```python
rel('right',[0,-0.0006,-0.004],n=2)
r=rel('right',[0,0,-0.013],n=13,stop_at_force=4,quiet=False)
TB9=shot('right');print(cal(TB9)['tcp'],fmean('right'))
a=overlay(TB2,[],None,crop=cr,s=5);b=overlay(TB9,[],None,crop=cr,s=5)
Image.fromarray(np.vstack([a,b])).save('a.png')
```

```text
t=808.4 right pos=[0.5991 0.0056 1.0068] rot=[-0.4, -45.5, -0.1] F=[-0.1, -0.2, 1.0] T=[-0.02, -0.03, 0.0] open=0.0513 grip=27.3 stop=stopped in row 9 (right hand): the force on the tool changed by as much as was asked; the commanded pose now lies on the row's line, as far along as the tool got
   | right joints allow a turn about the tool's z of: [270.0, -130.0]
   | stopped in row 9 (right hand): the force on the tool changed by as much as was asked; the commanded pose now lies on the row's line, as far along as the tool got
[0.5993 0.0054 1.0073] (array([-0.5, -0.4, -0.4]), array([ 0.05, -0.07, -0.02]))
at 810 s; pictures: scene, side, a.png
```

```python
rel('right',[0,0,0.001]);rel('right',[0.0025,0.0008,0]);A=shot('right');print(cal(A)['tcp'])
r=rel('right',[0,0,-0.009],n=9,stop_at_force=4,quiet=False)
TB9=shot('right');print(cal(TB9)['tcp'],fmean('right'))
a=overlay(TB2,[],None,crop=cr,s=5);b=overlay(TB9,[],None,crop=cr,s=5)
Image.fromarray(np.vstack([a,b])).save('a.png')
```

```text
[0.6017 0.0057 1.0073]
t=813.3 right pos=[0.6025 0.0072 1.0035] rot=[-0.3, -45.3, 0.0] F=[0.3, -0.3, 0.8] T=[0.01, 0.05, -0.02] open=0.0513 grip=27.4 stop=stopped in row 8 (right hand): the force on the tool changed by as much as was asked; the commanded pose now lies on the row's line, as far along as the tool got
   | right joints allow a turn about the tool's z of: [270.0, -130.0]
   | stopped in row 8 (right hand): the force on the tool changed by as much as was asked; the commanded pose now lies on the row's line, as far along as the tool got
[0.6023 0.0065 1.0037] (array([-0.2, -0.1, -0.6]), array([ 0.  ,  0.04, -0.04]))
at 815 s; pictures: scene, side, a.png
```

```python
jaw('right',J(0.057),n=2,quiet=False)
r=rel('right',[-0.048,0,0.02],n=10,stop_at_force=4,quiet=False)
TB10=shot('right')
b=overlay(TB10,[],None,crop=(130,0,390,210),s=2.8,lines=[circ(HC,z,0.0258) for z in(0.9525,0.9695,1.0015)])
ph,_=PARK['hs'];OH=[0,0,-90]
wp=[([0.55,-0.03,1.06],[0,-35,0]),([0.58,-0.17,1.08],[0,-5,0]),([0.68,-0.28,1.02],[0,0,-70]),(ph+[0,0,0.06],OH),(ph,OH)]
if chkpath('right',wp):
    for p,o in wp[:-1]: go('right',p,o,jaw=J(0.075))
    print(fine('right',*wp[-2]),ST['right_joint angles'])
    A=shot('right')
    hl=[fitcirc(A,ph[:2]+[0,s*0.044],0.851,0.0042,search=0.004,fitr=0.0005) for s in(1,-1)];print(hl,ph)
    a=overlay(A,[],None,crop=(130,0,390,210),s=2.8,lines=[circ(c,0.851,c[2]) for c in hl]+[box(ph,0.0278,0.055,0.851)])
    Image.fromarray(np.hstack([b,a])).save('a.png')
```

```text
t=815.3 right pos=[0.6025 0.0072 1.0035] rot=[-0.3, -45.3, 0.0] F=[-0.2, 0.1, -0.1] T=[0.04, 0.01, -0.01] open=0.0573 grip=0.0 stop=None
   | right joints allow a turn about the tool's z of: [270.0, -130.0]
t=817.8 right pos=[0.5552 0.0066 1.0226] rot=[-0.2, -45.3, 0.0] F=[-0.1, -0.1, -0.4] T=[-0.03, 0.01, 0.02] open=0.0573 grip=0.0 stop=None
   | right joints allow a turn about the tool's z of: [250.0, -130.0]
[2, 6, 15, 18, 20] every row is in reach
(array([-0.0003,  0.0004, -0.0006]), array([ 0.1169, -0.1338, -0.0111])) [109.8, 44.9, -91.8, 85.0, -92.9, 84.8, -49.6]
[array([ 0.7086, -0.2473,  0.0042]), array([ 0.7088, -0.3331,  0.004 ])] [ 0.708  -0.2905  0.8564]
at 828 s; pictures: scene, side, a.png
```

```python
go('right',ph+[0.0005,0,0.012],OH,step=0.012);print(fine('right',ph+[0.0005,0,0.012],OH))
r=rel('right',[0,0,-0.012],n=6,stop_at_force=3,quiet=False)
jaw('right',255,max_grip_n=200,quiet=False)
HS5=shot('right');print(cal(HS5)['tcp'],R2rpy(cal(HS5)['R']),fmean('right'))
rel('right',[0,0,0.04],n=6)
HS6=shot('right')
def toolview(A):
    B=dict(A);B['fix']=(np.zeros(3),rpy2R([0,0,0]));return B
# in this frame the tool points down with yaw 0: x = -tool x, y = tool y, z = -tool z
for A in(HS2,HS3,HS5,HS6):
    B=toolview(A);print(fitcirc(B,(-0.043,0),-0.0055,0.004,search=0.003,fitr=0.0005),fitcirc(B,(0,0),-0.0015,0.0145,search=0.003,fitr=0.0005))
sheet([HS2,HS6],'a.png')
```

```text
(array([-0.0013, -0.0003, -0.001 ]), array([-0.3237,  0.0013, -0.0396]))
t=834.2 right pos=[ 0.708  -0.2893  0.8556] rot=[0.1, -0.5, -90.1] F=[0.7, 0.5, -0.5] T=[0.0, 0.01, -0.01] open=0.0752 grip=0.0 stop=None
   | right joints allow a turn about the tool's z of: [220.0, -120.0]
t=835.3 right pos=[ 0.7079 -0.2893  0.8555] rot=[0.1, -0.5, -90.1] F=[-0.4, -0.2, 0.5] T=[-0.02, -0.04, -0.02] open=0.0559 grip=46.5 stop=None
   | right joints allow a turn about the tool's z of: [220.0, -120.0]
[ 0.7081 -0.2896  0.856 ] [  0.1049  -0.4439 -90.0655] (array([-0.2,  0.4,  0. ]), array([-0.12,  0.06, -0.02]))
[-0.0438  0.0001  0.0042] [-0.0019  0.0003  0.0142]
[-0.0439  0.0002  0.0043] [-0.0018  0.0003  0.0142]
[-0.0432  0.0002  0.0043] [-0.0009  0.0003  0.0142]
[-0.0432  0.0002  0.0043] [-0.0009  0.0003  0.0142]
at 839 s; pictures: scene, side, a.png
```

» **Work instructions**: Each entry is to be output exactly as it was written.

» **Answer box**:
```python
rel('right',[0,-0.0006,-0.004],n=2)
r=rel('right',[0,0,-0.013],n=13,stop_at_force=4,quiet=False)
TB9=shot('right');print(cal(TB9)['tcp'],fmean('right'))
a=overlay(TB2,[],None,crop=cr,s=5);b=overlay(TB9,[],None,crop=cr,s=5)
Image.fromarray(np.vstack([a,b])).save('a.png')
```

```text
t=808.4 right pos=[0.5991 0.0056 1.0068] rot=[-0.4, -45.5, -0.1] F=[-0.1, -0.2, 1.0] T=[-0.02, -0.03, 0.0] open=0.0513 grip=27.3 stop=stopped in row 9 (right hand): the force on the tool changed by as much as was asked; the commanded pose now lies on the row's line, as far along as the tool got
   | right joints allow a turn about the tool's z of: [270.0, -130.0]
   | stopped in row 9 (right hand): the force on the tool changed by as much as was asked; the commanded pose now lies on the row's line, as far along as the tool got
[0.5993 0.0054 1.0073] (array([-0.5, -0.4, -0.4]), array([ 0.05, -0.07, -0.02]))
at 810 s; pictures: scene, side, a.png
```

```python
rel('right',[0,0,0.001]);rel('right',[0.0025,0.0008,0]);A=shot('right');print(cal(A)['tcp'])
r=rel('right',[0,0,-0.009],n=9,stop_at_force=4,quiet=False)
TB9=shot('right');print(cal(TB9)['tcp'],fmean('right'))
a=overlay(TB2,[],None,crop=cr,s=5);b=overlay(TB9,[],None,crop=cr,s=5)
Image.fromarray(np.vstack([a,b])).save('a.png')
```

```text
[0.6017 0.0057 1.0073]
t=813.3 right pos=[0.6025 0.0072 1.0035] rot=[-0.3, -45.3, 0.0] F=[0.3, -0.3, 0.8] T=[0.01, 0.05, -0.02] open=0.0513 grip=27.4 stop=stopped in row 8 (right hand): the force on the tool changed by as much as was asked; the commanded pose now lies on the row's line, as far along as the tool got
   | right joints allow a turn about the tool's z of: [270.0, -130.0]
   | stopped in row 8 (right hand): the force on the tool changed by as much as was asked; the commanded pose now lies on the row's line, as far along as the tool got
[0.6023 0.0065 1.0037] (array([-0.2, -0.1, -0.6]), array([ 0.  ,  0.04, -0.04]))
at 815 s; pictures: scene, side, a.png
```

```python
jaw('right',J(0.057),n=2,quiet=False)
r=rel('right',[-0.048,0,0.02],n=10,stop_at_force=4,quiet=False)
TB10=shot('right')
b=overlay(TB10,[],None,crop=(130,0,390,210),s=2.8,lines=[circ(HC,z,0.0258) for z in(0.9525,0.9695,1.0015)])
ph,_=PARK['hs'];OH=[0,0,-90]
wp=[([0.55,-0.03,1.06],[0,-35,0]),([0.58,-0.17,1.08],[0,-5,0]),([0.68,-0.28,1.02],[0,0,-70]),(ph+[0,0,0.06],OH),(ph,OH)]
if chkpath('right',wp):
    for p,o in wp[:-1]: go('right',p,o,jaw=J(0.075))
    print(fine('right',*wp[-2]),ST['right_joint angles'])
    A=shot('right')
    hl=[fitcirc(A,ph[:2]+[0,s*0.044],0.851,0.0042,search=0.004,fitr=0.0005) for s in(1,-1)];print(hl,ph)
    a=overlay(A,[],None,crop=(130,0,390,210),s=2.8,lines=[circ(c,0.851,c[2]) for c in hl]+[box(ph,0.0278,0.055,0.851)])
    Image.fromarray(np.hstack([b,a])).save('a.png')
```

```text
t=815.3 right pos=[0.6025 0.0072 1.0035] rot=[-0.3, -45.3, 0.0] F=[-0.2, 0.1, -0.1] T=[0.04, 0.01, -0.01] open=0.0573 grip=0.0 stop=None
   | right joints allow a turn about the tool's z of: [270.0, -130.0]
t=817.8 right pos=[0.5552 0.0066 1.0226] rot=[-0.2, -45.3, 0.0] F=[-0.1, -0.1, -0.4] T=[-0.03, 0.01, 0.02] open=0.0573 grip=0.0 stop=None
   | right joints allow a turn about the tool's z of: [250.0, -130.0]
[2, 6, 15, 18, 20] every row is in reach
(array([-0.0003,  0.0004, -0.0006]), array([ 0.1169, -0.1338, -0.0111])) [109.8, 44.9, -91.8, 85.0, -92.9, 84.8, -49.6]
[array([ 0.7086, -0.2473,  0.0042]), array([ 0.7088, -0.3331,  0.004 ])] [ 0.708  -0.2905  0.8564]
at 828 s; pictures: scene, side, a.png
```

```python
go('right',ph+[0.0005,0,0.012],OH,step=0.012);print(fine('right',ph+[0.0005,0,0.012],OH))
r=rel('right',[0,0,-0.012],n=6,stop_at_force=3,quiet=False)
jaw('right',255,max_grip_n=200,quiet=False)
HS5=shot('right');print(cal(HS5)['tcp'],R2rpy(cal(HS5)['R']),fmean('right'))
rel('right',[0,0,0.04],n=6)
HS6=shot('right')
def toolview(A):
    B=dict(A);B['fix']=(np.zeros(3),rpy2R([0,0,0]));return B
# in this frame the tool points down with yaw 0: x = -tool x, y = tool y, z = -tool z
for A in(HS2,HS3,HS5,HS6):
    B=toolview(A);print(fitcirc(B,(-0.043,0),-0.0055,0.004,search=0.003,fitr=0.0005),fitcirc(B,(0,0),-0.0015,0.0145,search=0.003,fitr=0.0005))
sheet([HS2,HS6],'a.png')
```

```text
(array([-0.0013, -0.0003, -0.001 ]), array([-0.3237,  0.0013, -0.0396]))
t=834.2 right pos=[ 0.708  -0.2893  0.8556] rot=[0.1, -0.5, -90.1] F=[0.7, 0.5, -0.5] T=[0.0, 0.01, -0.01] open=0.0752 grip=0.0 stop=None
   | right joints allow a turn about the tool's z of: [220.0, -120.0]
t=835.3 right pos=[ 0.7079 -0.2893  0.8555] rot=[0.1, -0.5, -90.1] F=[-0.4, -0.2, 0.5] T=[-0.02, -0.04, -0.02] open=0.0559 grip=46.5 stop=None
   | right joints allow a turn about the tool's z of: [220.0, -120.0]
[ 0.7081 -0.2896  0.856 ] [  0.1049  -0.4439 -90.0655] (array([-0.2,  0.4,  0. ]), array([-0.12,  0.06, -0.02]))
[-0.0438  0.0001  0.0042] [-0.0019  0.0003  0.0142]
[-0.0439  0.0002  0.0043] [-0.0018  0.0003  0.0142]
[-0.0432  0.0002  0.0043] [-0.0009  0.0003  0.0142]
[-0.0432  0.0002  0.0043] [-0.0009  0.0003  0.0142]
at 839 s; pictures: scene, side, a.png
```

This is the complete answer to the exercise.